One of a series of tutorials about Scheme in general
and the Wraith Scheme interpreter in particular.
Copyright © 2011
Jay Reynolds Freeman,
all rights reserved.
Personal Web Site: http://JayReynoldsFreeman.com
Sometimes it is useful to have an extra variable to use in the body of a procedure, that is not one of the argument variables. You might want one to build up the result of a calculation a piece at a time rather than doing it all at once, or perhaps for some other purpose. Programmers call such extra variables local variables, since their intended scope is local -- the intended scope is just the body of the procedure.
Let me illustrate with our old friend the hypotenuse procedure. It is probably simple enough that it doesn't really need any local variables, but that makes it all the better for demonstrating the concept, because we are not going to get bogged down in understanding what the procedure actually does. Suppose that we would like to create two local variables for use within the procedure, one bound to the square of one of the sides of the triangle and the other to the square of the other side. We want the procedure to look sort of like the following, where I have used semicolons to comment out the part of the procedure that we don't yet know how to write.
(define (hypotenuse x y) ;; ;; Somehow create variable x-squared, bound to (* x x). ;; Somehow create variable y-squared, bound to (* y y). ;; (sqrt (+ x-squared) (y-squared)) )

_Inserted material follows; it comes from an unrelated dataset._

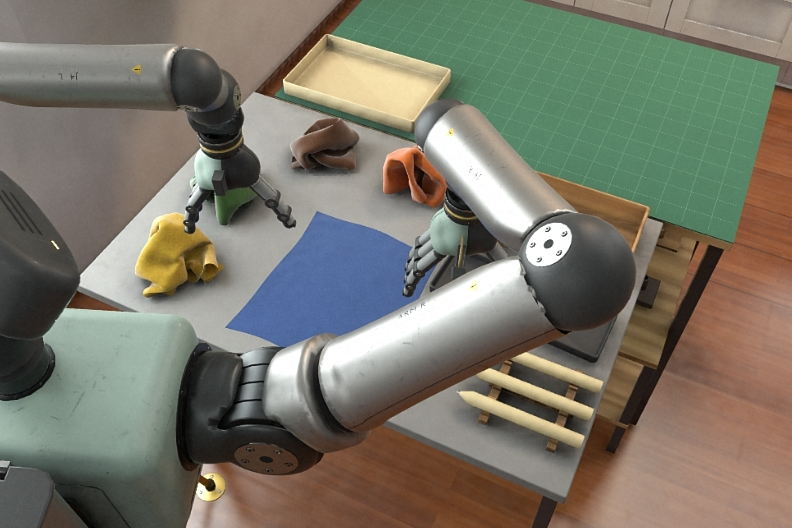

We can do what we wish by using a let. The name "let" is a reserved word in Scheme. It is more or less syntactic sugar for a lambda application, so don't worry about what gets evaluated and so on until I explain it -- let's just see what it looks like at first. This is how I myself would write it.
(define (hypotenuse x y) (let ((x-squared (* x x)) (y-squared (* y y))) (sqrt (+ x-squared y-squared))) ) ;; ==> hypotenuse (hypotenuse 3 4) ;; ==> 5
Let me reformat that definition so that we can more easily see the separate pieces.
(define (hypotenuse x y) (let ((x-squared (* x x)) (y-squared (* y y))) (sqrt (+ x-squared y-squared)) ) )
Written out that way, it is clear that "let" can be viewed as just a list of items. The first item in the list is "let". The second item is a list, namely "((x-squared (* x x)) (y-squared (* y y)))", and that list is itself a list of binding pairs. This particular list of binding pairs has two elements, each itself a list, which are "(x-squared (* x x))" and "(y-squared (* y y))". In a binding pair, the first element in the list is the name of a local variable, which does not get evaluated, and the second element is the value to which that local variable is to be bound. The second element does get evaluated, so for this particular "let", the variables will be bound to the squares of the sides of the triangle, as we wished.
A "let" can have as many binding pairs as you like, even none. That is, it is all right if the list of binding pairs is the empty list. Furthermore, the list that I am calling a binding pair can actually have more than two elements; the first must always be a variable name, but what Scheme will do with all the rest of the items is evaluate them in sequence, and bind whatever the last one returns to the variable name in question.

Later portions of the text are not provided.